Of course you would only want to do this when you were clear out in front.

I wouldn't recommend doing that Dan, as noted it 'can' cause you some canopy control problems and when doing it your concentration isn't really where it should be, which is in front of you.

I wear a tight fitting open face helmet with wraparound sunglasses most of the time, very little if any peripheral vision is obstructed, I'm also pretty flexible and found that when I turn my hips and neck all the way to the stops in either direction I can 'see' the full 180 degrees behind my direction of flight.

Try it...put your gear on and face one way, turn your hips and neck right noting what the limit of your peripheral is...then do it to the left. You will be surprised at how much rear-view coverage you have.

Another little 'trick' my wife taught me...

She's a pilot with over 30,000 hours in everything from a Pitts to a 747, spotting 'traffic' is part of her job description.

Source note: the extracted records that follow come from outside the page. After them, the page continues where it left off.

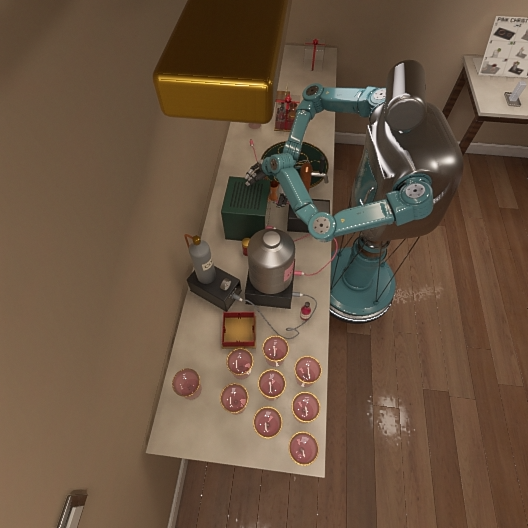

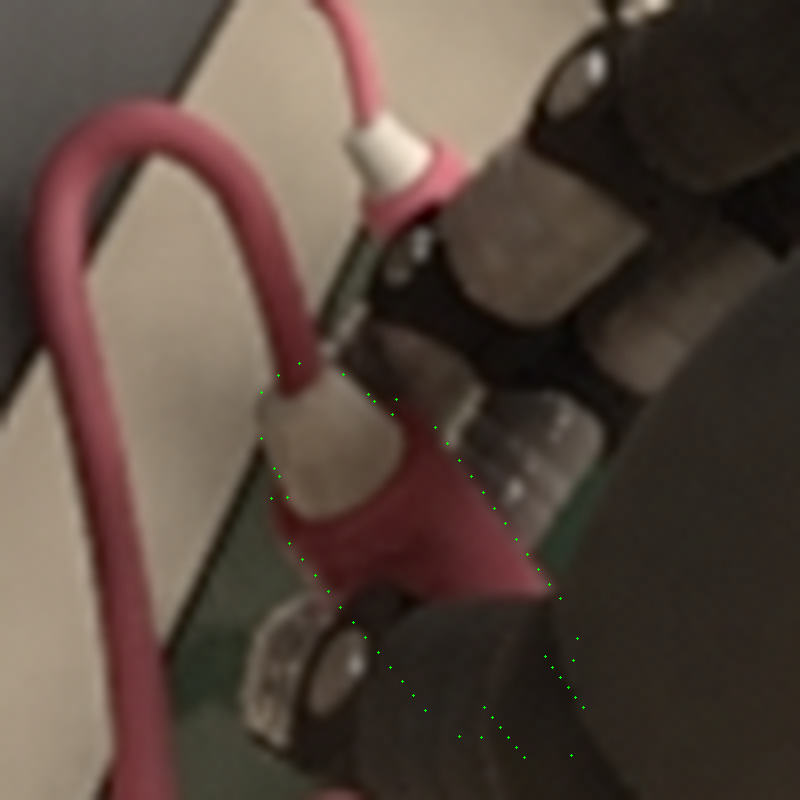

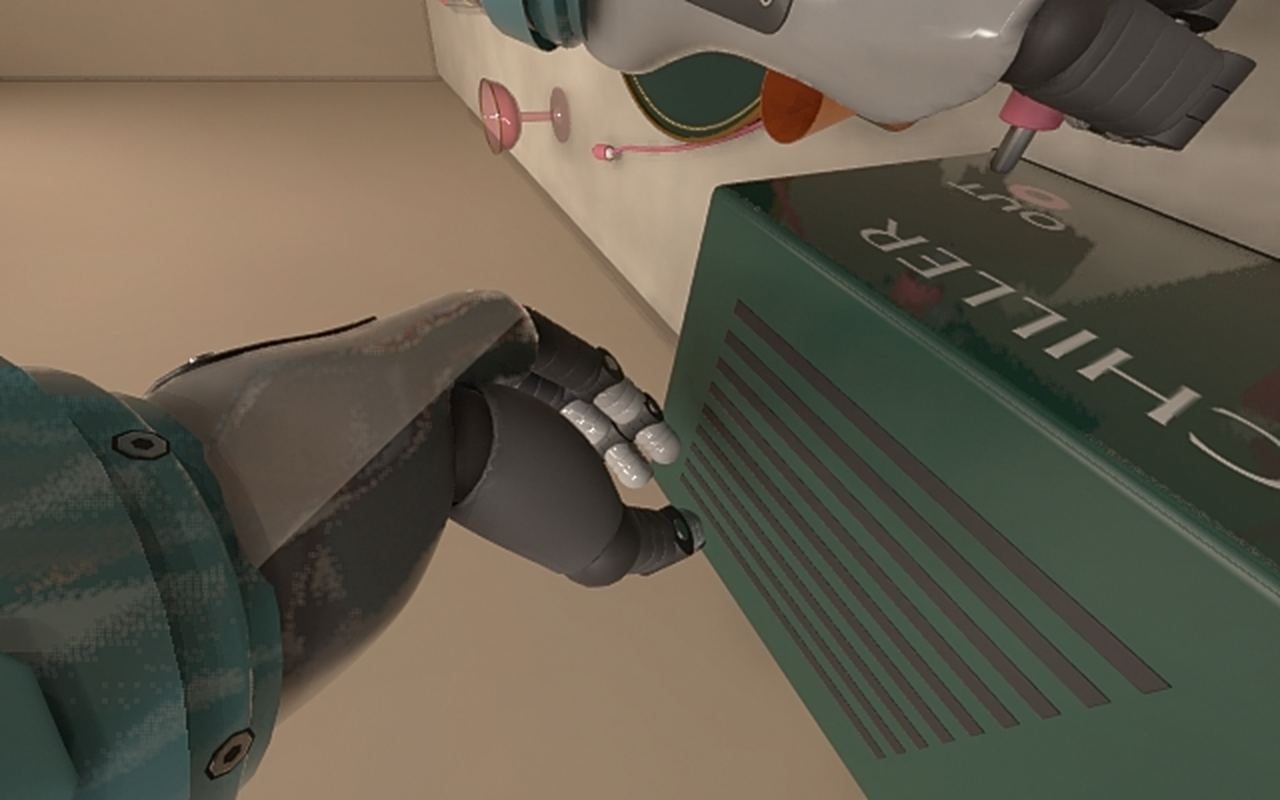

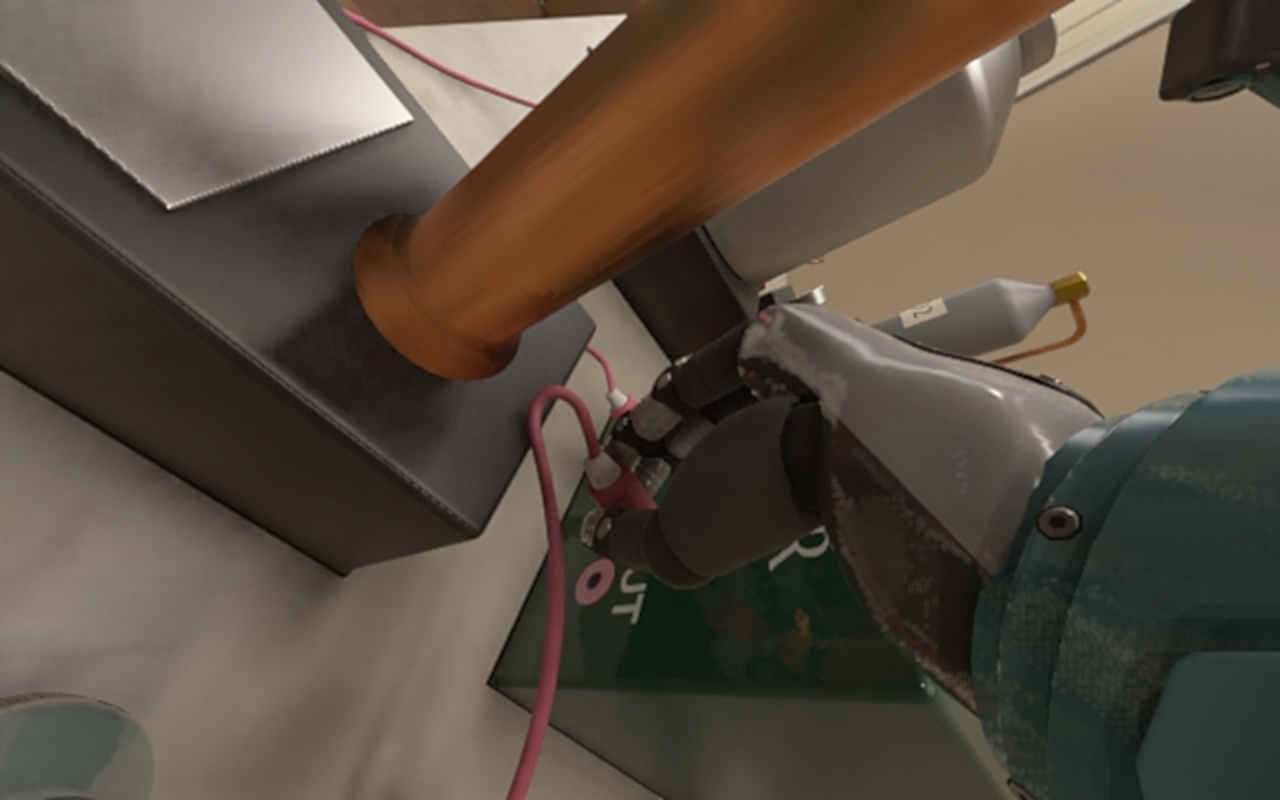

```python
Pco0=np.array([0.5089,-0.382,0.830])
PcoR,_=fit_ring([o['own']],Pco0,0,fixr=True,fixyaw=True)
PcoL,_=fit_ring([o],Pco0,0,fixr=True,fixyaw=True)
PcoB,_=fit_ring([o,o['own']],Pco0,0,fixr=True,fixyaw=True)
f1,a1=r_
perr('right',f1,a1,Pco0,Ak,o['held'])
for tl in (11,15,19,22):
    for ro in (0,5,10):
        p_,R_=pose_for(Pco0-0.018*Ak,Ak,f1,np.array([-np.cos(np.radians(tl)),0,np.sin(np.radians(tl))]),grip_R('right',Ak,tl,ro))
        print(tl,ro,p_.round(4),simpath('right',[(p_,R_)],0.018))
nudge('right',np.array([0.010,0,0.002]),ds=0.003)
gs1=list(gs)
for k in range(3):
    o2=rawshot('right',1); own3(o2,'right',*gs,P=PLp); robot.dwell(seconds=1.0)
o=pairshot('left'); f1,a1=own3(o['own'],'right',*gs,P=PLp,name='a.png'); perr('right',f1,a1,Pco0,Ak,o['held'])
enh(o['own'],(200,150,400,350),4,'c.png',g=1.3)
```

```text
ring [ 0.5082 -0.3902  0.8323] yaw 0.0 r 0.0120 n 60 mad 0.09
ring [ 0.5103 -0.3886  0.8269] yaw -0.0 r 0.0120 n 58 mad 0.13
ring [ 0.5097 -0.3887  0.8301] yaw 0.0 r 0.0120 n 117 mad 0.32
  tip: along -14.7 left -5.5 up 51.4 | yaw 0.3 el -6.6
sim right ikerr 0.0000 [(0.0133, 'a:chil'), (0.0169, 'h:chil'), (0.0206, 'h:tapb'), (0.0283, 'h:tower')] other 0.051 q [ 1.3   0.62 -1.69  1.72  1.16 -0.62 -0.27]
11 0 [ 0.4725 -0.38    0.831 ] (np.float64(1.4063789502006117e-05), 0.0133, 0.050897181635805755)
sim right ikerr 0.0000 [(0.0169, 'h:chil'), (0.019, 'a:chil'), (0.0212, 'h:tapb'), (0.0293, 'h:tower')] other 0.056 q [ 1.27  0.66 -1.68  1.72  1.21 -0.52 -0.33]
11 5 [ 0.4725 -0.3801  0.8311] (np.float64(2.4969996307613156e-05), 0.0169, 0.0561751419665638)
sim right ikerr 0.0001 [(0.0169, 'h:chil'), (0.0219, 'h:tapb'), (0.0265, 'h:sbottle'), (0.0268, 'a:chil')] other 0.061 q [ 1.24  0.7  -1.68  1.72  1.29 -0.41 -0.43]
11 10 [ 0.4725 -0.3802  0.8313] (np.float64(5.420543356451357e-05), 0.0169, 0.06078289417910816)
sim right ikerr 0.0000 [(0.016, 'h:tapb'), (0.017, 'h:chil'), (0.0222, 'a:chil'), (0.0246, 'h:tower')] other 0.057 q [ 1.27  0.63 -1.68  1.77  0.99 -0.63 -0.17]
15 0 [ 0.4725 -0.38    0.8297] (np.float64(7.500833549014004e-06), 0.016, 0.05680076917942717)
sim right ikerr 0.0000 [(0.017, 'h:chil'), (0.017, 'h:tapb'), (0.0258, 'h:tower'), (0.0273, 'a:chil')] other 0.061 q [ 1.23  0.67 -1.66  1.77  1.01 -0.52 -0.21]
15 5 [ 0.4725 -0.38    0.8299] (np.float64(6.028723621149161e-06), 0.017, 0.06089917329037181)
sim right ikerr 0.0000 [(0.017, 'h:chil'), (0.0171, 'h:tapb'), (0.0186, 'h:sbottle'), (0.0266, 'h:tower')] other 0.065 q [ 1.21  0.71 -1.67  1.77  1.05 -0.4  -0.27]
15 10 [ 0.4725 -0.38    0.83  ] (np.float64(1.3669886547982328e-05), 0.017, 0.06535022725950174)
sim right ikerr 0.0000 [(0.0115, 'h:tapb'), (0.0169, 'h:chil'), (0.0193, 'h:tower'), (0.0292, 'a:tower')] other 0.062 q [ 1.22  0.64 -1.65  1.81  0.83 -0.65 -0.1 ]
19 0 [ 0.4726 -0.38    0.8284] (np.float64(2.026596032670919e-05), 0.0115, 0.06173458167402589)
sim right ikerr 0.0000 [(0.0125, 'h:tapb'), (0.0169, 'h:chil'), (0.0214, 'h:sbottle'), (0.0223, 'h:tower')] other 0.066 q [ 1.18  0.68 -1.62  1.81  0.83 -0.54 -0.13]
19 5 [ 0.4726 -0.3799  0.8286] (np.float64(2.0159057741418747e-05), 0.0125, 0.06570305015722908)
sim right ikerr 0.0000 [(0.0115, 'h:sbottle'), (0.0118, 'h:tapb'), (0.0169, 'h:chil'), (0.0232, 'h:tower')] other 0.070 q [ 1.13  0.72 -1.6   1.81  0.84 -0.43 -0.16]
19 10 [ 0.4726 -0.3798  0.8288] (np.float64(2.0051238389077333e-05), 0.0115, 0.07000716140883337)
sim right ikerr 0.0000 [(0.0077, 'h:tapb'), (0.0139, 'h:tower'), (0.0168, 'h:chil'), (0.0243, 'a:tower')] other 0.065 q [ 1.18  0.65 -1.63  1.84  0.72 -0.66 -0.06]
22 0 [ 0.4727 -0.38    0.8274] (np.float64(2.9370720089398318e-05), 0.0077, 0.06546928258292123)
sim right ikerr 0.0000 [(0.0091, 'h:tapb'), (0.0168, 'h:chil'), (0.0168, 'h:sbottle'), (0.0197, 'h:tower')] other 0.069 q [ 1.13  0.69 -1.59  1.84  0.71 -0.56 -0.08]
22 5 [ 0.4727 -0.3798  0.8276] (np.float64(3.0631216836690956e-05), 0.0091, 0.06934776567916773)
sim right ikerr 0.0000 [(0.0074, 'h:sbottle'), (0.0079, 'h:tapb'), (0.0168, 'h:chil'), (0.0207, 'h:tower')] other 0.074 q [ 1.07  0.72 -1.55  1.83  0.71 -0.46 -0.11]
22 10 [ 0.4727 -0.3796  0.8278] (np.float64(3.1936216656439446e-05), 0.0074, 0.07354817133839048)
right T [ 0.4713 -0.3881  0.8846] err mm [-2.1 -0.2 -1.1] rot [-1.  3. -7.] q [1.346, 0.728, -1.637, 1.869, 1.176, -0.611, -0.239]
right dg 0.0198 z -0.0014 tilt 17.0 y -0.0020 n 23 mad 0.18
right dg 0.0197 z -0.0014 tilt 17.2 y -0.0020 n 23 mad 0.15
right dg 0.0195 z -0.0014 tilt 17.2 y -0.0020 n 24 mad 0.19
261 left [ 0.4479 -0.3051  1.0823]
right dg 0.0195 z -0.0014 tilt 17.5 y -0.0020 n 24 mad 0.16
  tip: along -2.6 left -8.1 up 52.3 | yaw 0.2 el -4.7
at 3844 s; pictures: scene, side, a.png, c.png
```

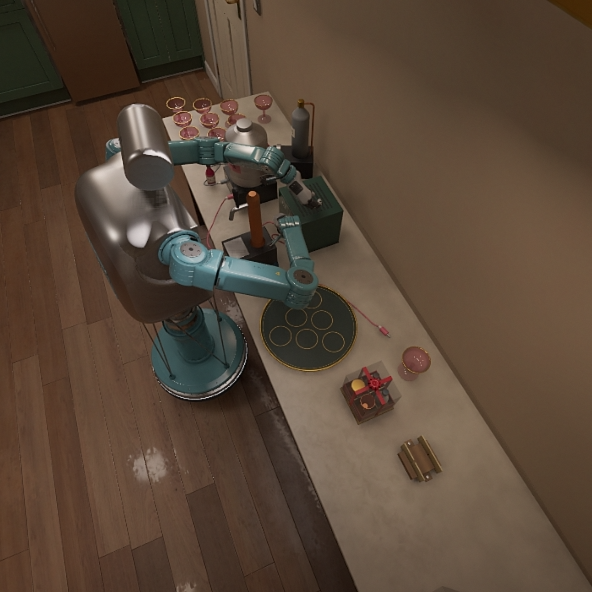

A quick 'scan' for conflicting traffic is best done by relaxing your eye somewhat and not 'focusing' on a certain area of the sky. Instead look off in the distance at a 45 degree up-then down angle off the horizon...'up' for what's above you & 45 degrees 'down' for what's below you.

Think about letting your eyes pick up movement and 'motion' first...then narrow your focus to actually identify the target as far as direction of flight and approach speed.

It takes a little concentration & training to make this a 'natural' thing, but once you do you will be amazed at the things you notice that you never did before.

There is a reason they say keep your 'head' on a swivel and not keep your whole body swiveling around, you're currently doing most of your jumping at a smaller less congested DZ, when you get into some crowded skies you'll not wanna be messing with the risers to see where ya been! Wink


BTW~ how was your Z-Hills adventure?